106 Mahasiswa Magang di Konawe Dua Bulan Tak Terima Insentif dari PT VDNI, Kontrak Baru Dihapus

Penulis: Panji Pratama  •  Kamis, 25 Juni 2026 | 23:00:01 WIB
mahasiswa magang di Konawe belum menerima insentif selama dua bulan dari PT VDNI.

KONAWE — Insentif magang yang tertuang dalam kontrak kerja sama antara kampus dan perusahaan smelter nikel itu sejatinya menjadi hak 106 mahasiswa sejak April 2026. Namun, setelah dua bulan menjalani magang, pembayaran insentif tak kunjung direalisasikan.

Seorang mahasiswa magang berinisial A mengungkapkan bahwa pihak perusahaan beralasan terjadi kenaikan harga bahan baku sehingga dana operasional tidak mencukupi. “Namun, setelah magang berjalan dalam dua bulan, insentif kami tidak dibayarkan pihak perusahaan dengan alasan kenaikan harga bahan,” kata A kepada Kendariinfo, Senin (15/6/2026).

Isi Kontrak Awal dan Perubahan Sepihak

Kontrak pertama yang ditandatangani pada April 2026 memuat pemberian insentif Rp50 ribu per hari untuk seluruh mahasiswa magang. Mereka berasal dari tiga jurusan: 30 mahasiswa metalurgi, 41 mahasiswa sipil, dan 35 mahasiswa listrik.

Kontrak tersebut seharusnya berlaku hingga Agustus 2026. Namun, perusahaan justru menawarkan kontrak baru yang menghapus poin insentif. “Kami sudah mencoba menanyakan baik-baik, tetapi alasannya kekurangan dana dan akan membagikan kontrak magang terbaru tanpa memenuhi poin-poin kontrak lama,” ujar A.

Pilihan Sulit: Tanpa Insentif atau Tanpa Sertifikat

Para mahasiswa kini dihadapkan pada dua opsi. Pertama, melanjutkan magang dengan jam kerja dikurangi dan hanya mendapatkan sertifikat tanpa insentif. Kedua, tidak melanjutkan magang dan tidak mendapatkan apa pun—termasuk insentif dua bulan yang sudah dijalani maupun sertifikat.

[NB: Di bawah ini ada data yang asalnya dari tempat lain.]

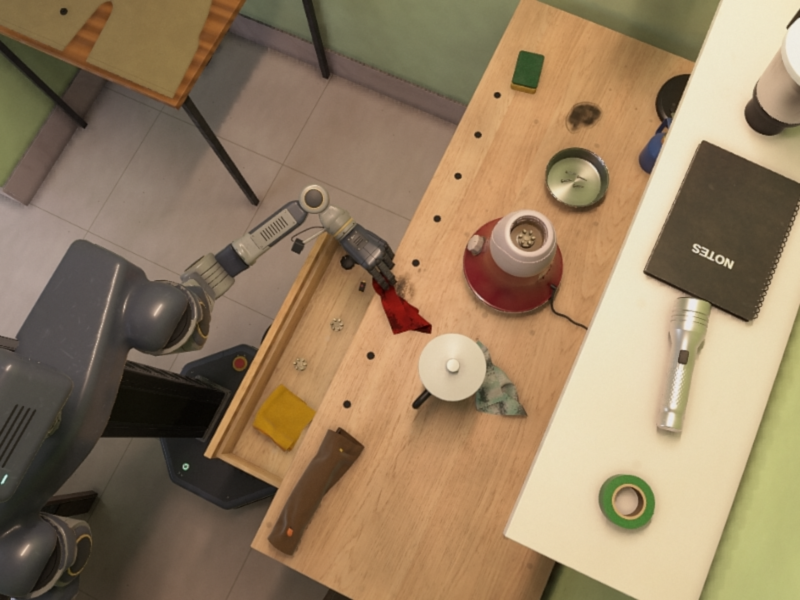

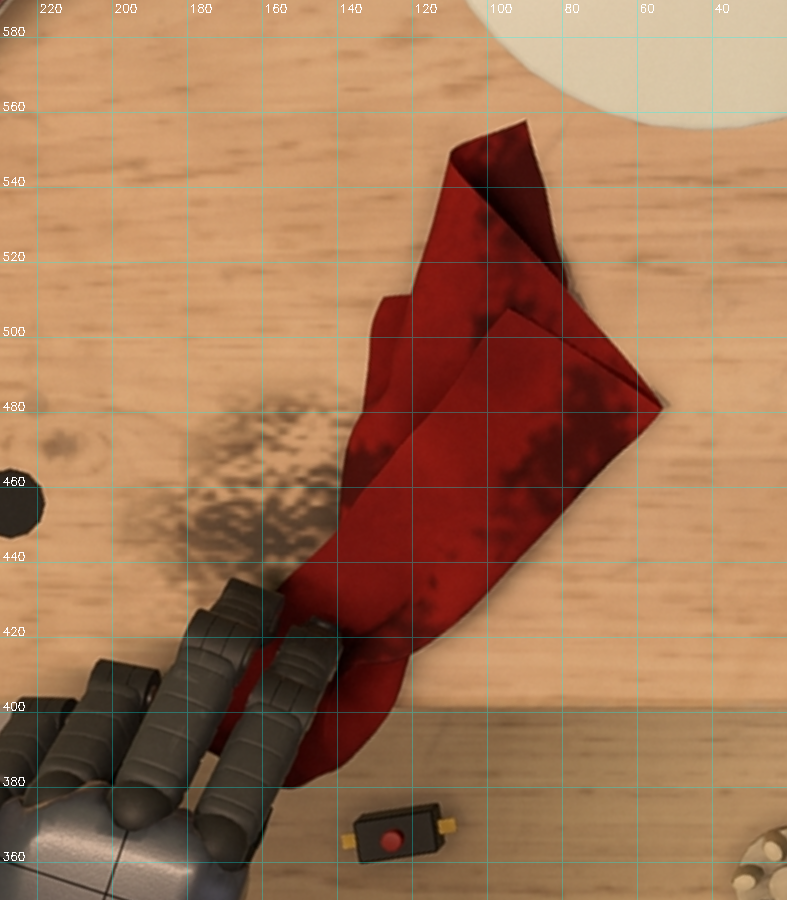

“Kami sudah diberi pilihan lanjut atau tidak. Kalau lanjut, jam kerja dikurangi dan dapat sertifikat. Sementara yang tidak lanjut tidak dapat apa-apa walaupun sudah magang selama dua bulan,” kata A.

Risiko Pekerjaan Tak Sesuai Kontrak

Selain persoalan insentif, A mengungkapkan bahwa pekerjaan yang dijalani di lapangan tidak sesuai dengan kontrak magang. Ia menyebut bekerja seperti kru umum dengan risiko tinggi yang tidak tercantum dalam perjanjian awal. Magang yang seharusnya menjadi ajang memperdalam ilmu dan pengalaman di industri smelter nikel justru berujung ketidakpastian.

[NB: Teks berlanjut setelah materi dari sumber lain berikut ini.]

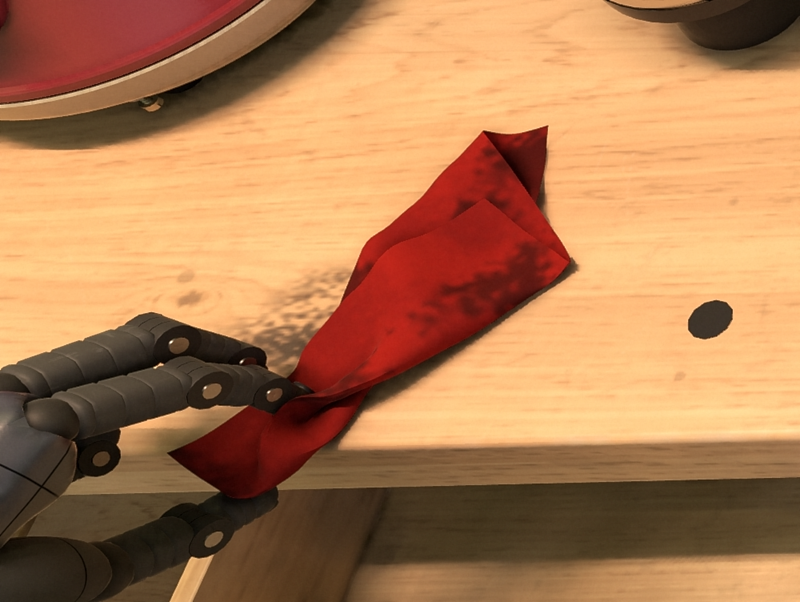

Belum Ada Tanggapan Resmi dari PT VDNI

Hingga berita ini diturunkan, pihak PT VDNI belum memberikan pernyataan resmi. Humas PT VDNI, Bahar, juga belum merespons meskipun telah dihubungi oleh Kendariinfo pada Senin (22/6). Tidak ada konfirmasi terkait alasan keterlambatan pembayaran maupun rencana kontrak baru yang ditawarkan.

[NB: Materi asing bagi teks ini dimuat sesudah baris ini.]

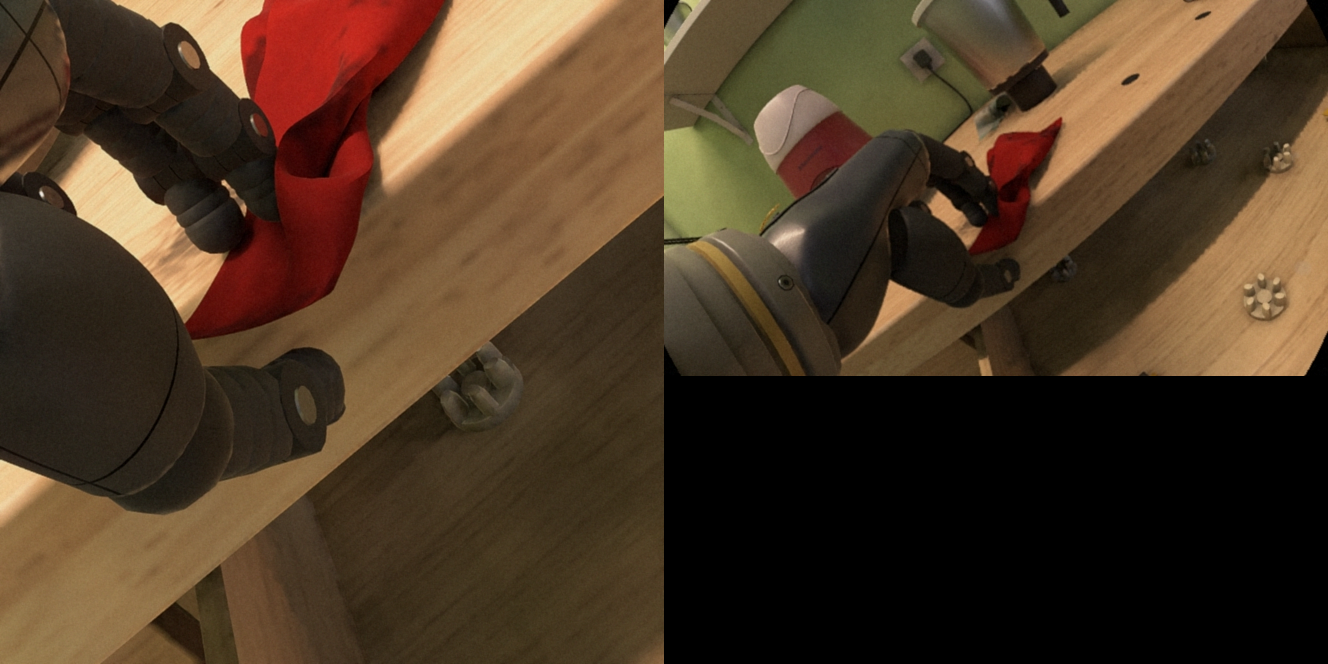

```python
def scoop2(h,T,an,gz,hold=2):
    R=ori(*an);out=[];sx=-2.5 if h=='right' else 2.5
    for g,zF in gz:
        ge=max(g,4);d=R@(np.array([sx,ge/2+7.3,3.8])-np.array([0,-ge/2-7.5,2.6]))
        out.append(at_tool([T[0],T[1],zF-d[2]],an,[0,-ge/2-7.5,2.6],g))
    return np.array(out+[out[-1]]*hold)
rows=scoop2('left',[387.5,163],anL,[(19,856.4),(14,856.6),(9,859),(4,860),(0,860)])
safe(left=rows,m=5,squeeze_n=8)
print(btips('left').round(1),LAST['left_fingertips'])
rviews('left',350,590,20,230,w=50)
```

Apa Langkah Selanjutnya bagi 106 Mahasiswa?

Para mahasiswa masih menunggu kejelasan dari pihak kampus dan perusahaan. Tidak ada kepastian apakah insentif dua bulan yang sudah terhutang akan dibayarkan atau tidak. Sementara itu, masa magang yang tersisa hingga Agustus 2026 masih harus dijalani dengan status yang belum jelas.

Reporter: Panji Pratama
Sumber: kendariinfo.com This article was automatically rewritten by AI based on the source above without altering the facts of the original article.